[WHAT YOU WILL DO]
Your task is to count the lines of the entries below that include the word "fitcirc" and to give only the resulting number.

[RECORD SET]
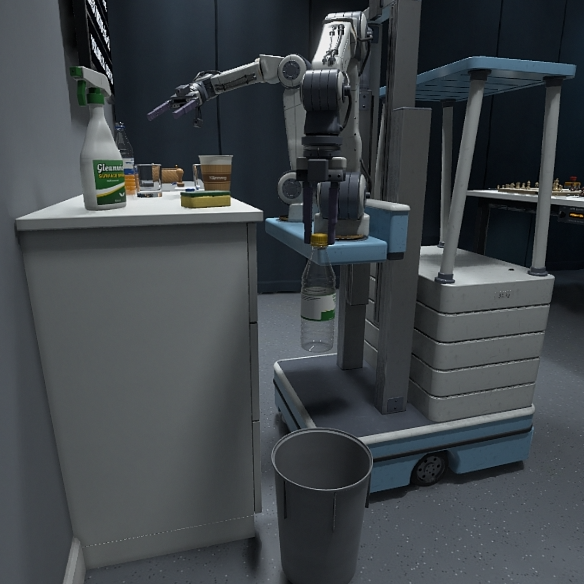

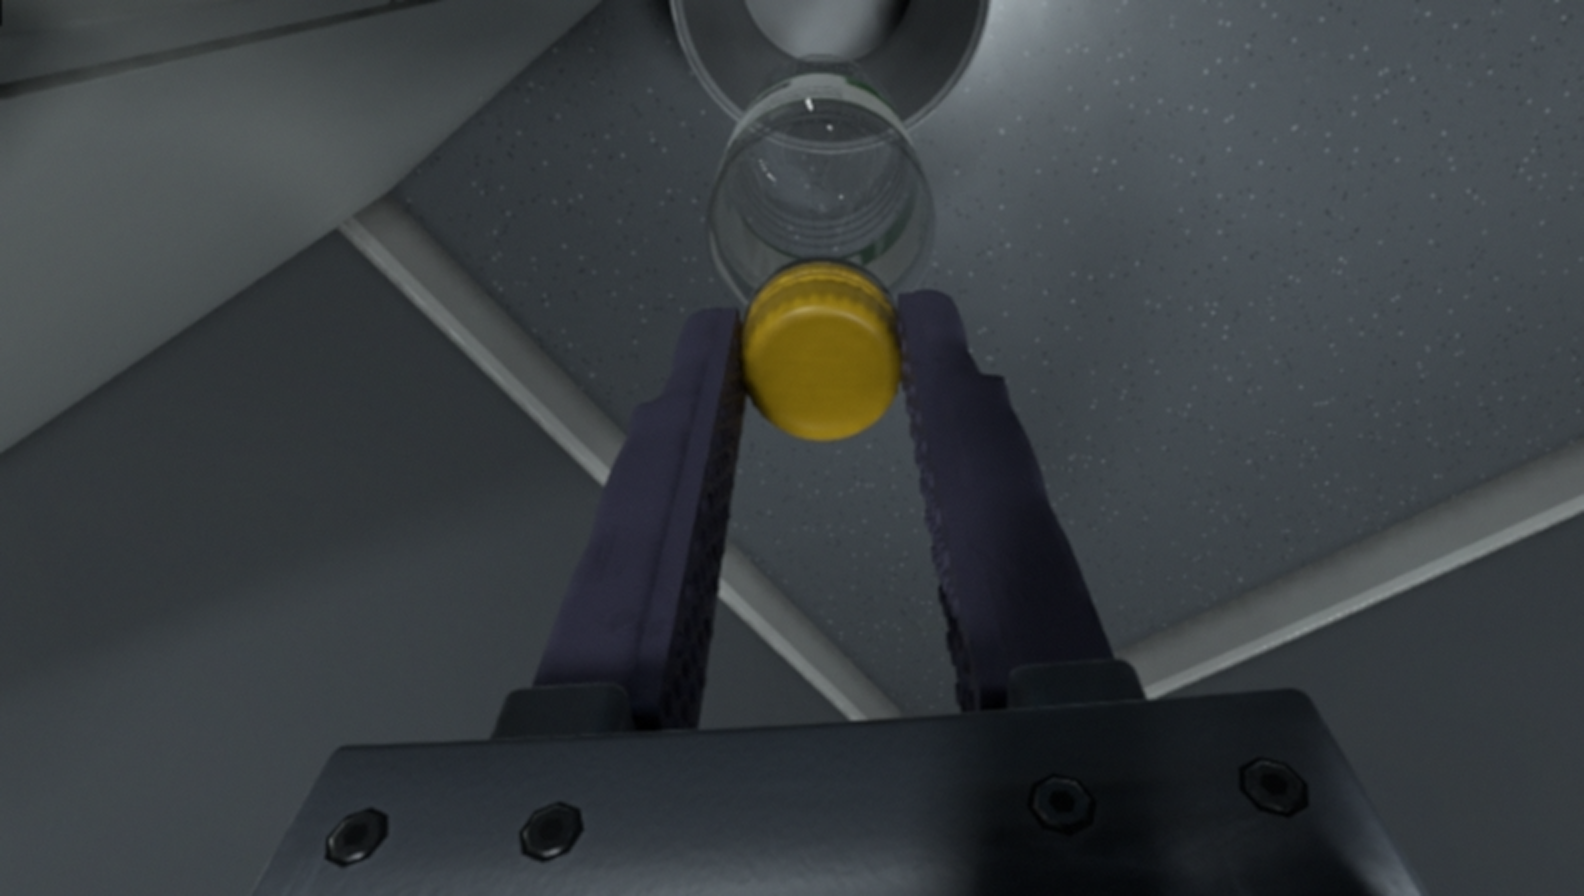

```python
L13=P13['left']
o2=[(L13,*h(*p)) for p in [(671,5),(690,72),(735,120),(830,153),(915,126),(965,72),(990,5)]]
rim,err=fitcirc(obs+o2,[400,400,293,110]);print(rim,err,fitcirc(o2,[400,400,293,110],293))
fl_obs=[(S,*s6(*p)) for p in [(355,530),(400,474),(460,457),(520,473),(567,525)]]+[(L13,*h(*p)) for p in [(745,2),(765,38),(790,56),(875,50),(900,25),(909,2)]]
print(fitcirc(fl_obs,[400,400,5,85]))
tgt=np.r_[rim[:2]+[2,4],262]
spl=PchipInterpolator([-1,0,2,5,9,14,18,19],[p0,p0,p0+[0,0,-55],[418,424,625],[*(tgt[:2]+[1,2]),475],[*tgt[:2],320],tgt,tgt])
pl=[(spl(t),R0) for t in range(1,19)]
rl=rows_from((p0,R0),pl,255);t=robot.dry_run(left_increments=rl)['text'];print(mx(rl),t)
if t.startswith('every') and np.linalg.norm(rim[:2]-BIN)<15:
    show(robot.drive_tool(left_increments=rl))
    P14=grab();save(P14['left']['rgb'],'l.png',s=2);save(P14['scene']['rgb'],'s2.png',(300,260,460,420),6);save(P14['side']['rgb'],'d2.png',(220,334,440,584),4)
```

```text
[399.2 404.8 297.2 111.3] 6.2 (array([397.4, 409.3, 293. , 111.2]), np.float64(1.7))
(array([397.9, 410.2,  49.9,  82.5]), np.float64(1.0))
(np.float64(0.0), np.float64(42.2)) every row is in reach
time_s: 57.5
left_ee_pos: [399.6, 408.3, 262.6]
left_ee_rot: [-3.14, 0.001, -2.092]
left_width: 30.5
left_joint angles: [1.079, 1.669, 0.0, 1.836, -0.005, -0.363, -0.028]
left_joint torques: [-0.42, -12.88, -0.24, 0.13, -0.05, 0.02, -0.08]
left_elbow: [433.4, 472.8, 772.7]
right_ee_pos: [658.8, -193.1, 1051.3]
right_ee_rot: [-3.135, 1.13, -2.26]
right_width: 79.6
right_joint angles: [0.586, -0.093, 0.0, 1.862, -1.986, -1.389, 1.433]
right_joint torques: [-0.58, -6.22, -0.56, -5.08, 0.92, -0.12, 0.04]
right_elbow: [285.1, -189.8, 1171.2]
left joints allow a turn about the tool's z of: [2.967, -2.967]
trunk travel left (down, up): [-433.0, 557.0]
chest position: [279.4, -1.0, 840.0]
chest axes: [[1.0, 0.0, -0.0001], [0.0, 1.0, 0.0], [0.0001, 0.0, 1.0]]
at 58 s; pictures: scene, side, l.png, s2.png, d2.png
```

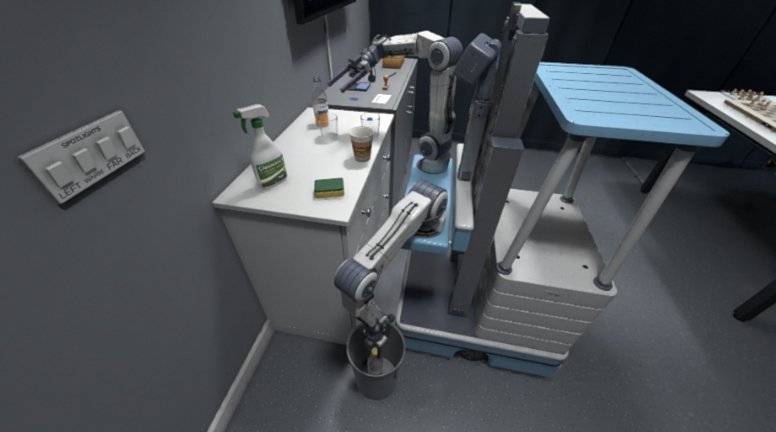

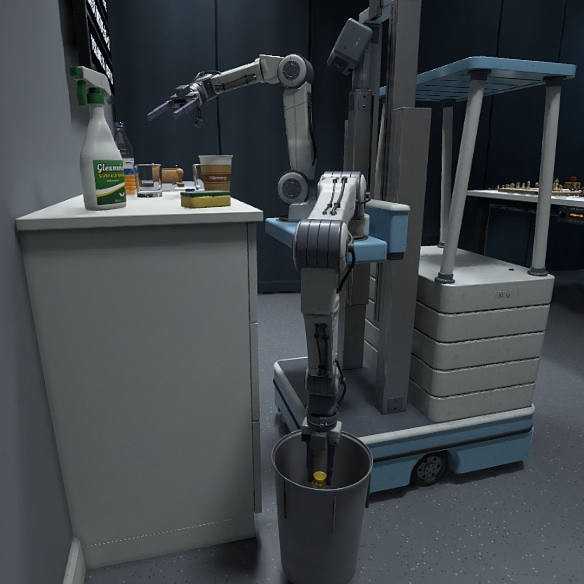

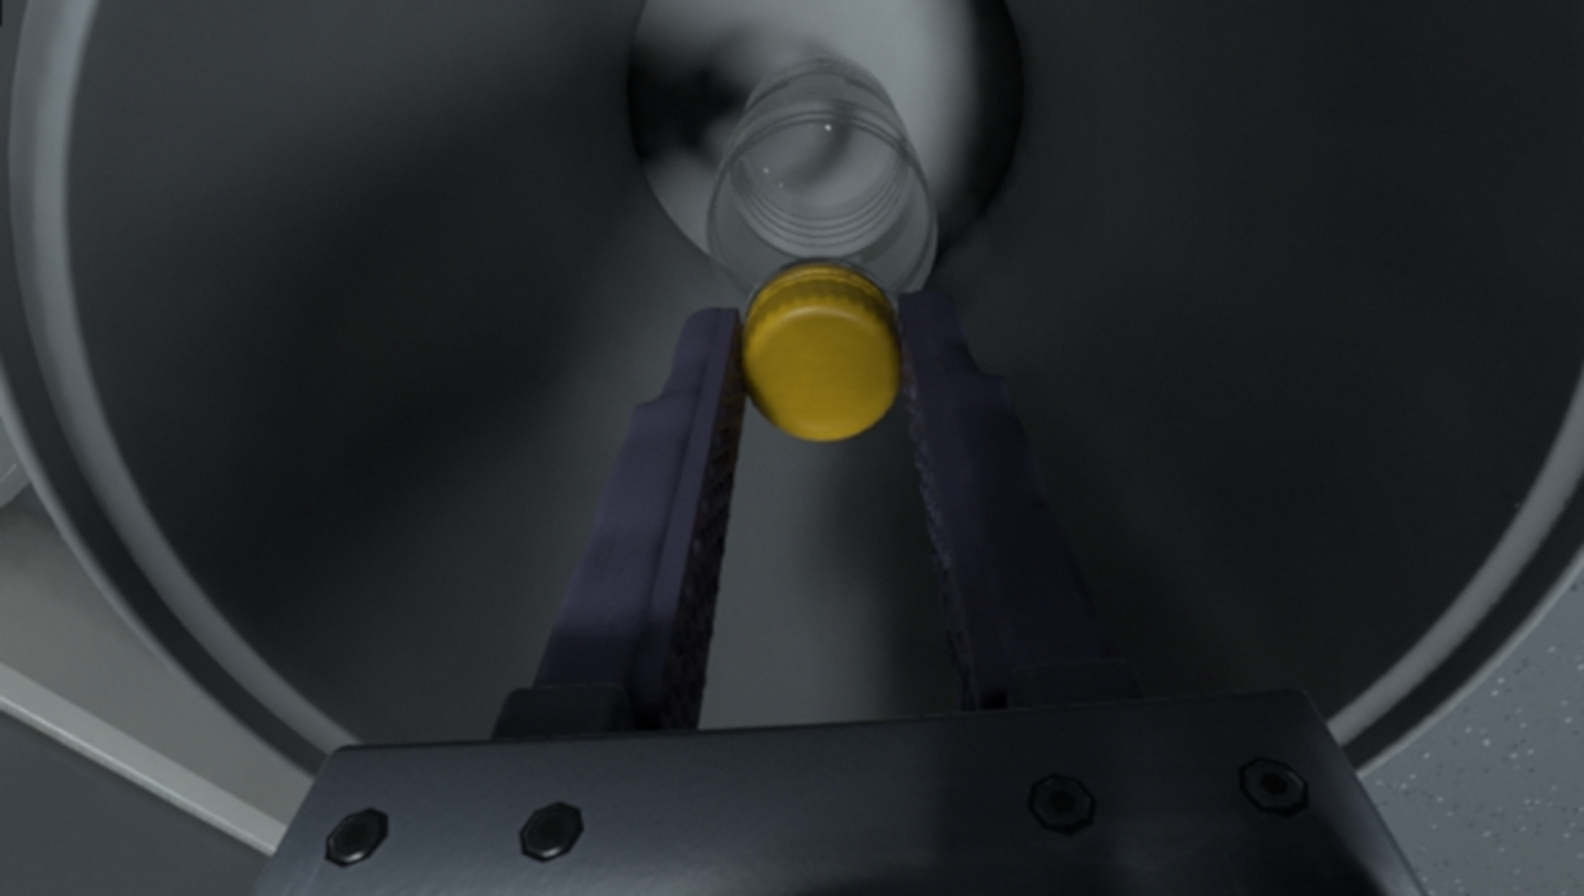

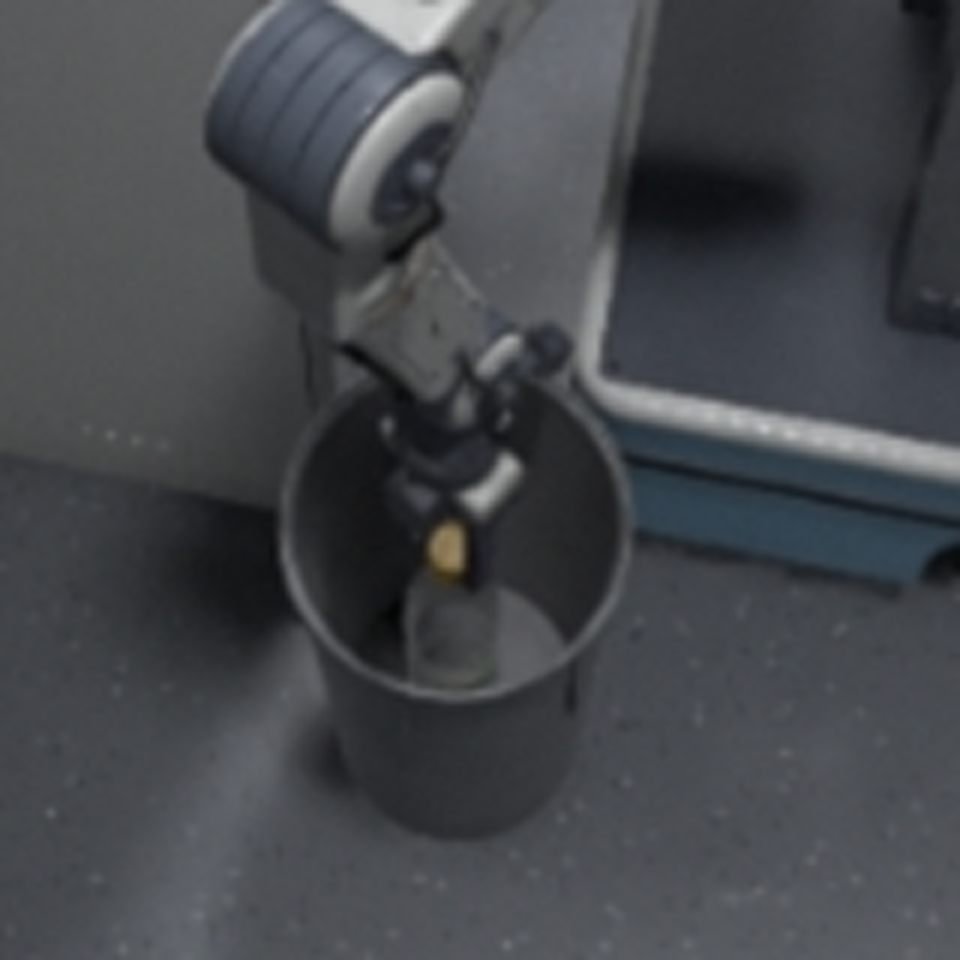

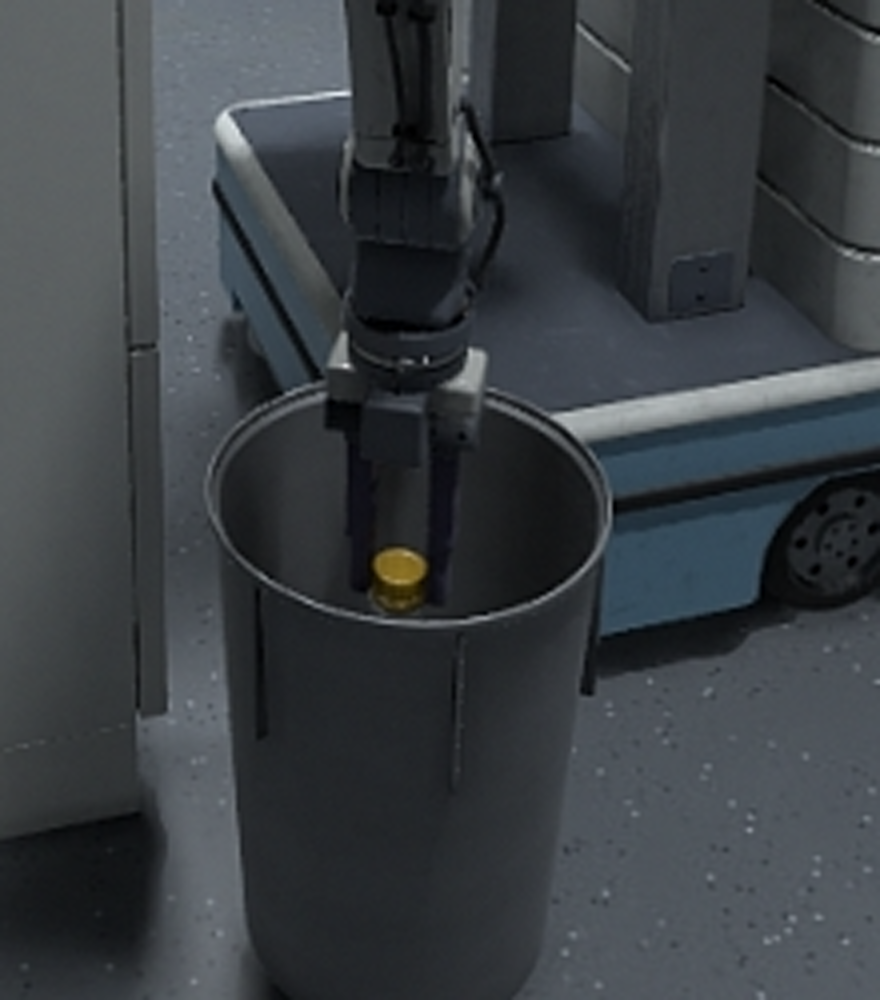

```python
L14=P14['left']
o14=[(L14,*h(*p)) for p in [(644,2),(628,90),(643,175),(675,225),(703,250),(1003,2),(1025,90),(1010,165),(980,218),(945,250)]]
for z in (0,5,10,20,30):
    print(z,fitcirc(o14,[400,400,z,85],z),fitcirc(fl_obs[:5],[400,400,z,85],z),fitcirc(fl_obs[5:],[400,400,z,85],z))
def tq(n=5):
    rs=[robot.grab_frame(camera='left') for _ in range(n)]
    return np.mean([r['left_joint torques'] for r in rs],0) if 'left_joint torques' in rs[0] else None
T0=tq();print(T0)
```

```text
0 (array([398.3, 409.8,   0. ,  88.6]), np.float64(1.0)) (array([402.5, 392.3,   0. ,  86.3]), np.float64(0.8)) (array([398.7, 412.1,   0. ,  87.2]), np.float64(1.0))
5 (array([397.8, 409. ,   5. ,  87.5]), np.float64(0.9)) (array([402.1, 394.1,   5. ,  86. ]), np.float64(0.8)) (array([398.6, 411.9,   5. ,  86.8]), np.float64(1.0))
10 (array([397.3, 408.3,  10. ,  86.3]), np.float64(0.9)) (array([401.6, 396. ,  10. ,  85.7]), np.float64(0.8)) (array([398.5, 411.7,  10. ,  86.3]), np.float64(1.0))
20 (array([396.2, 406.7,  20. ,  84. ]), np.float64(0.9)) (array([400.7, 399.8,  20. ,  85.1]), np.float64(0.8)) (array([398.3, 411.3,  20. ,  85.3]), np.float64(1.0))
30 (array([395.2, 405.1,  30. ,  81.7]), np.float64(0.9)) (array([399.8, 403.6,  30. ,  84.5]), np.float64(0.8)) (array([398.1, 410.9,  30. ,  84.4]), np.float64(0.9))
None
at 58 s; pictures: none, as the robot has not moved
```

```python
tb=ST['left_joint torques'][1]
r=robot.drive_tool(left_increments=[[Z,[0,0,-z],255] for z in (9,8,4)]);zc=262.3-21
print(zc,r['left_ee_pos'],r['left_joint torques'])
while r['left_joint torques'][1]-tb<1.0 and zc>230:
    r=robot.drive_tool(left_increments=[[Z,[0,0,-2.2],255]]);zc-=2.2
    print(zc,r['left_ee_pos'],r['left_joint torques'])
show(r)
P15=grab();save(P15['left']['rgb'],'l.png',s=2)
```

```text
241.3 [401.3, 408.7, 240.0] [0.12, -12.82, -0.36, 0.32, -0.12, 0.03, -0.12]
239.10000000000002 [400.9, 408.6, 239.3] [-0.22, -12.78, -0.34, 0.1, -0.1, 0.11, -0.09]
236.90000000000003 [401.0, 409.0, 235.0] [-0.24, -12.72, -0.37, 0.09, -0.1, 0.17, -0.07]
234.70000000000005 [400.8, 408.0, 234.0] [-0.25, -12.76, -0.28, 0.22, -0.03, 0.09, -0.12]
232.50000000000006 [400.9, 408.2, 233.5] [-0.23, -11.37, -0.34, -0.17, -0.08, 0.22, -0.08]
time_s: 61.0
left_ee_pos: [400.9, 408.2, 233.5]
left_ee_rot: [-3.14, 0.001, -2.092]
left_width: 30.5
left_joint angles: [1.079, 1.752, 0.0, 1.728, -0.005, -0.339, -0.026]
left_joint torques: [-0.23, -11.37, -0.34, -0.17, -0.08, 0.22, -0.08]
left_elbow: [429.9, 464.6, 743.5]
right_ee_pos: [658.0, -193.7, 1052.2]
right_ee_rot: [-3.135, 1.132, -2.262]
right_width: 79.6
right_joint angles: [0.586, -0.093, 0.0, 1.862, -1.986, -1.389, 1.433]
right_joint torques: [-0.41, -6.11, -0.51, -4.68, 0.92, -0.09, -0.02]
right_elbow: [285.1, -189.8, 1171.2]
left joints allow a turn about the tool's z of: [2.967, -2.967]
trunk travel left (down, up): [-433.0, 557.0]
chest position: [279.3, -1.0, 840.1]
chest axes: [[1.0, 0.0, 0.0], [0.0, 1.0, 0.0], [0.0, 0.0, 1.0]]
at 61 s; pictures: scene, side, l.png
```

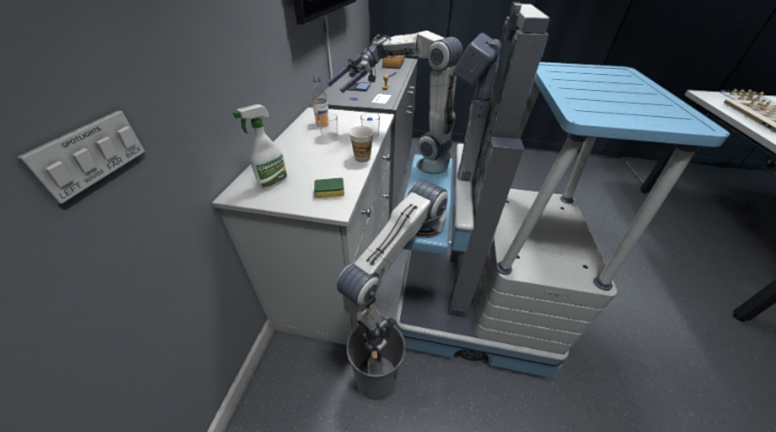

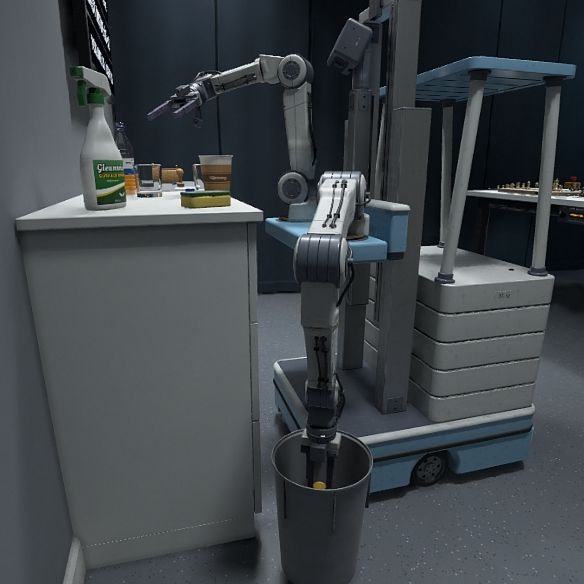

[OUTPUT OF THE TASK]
3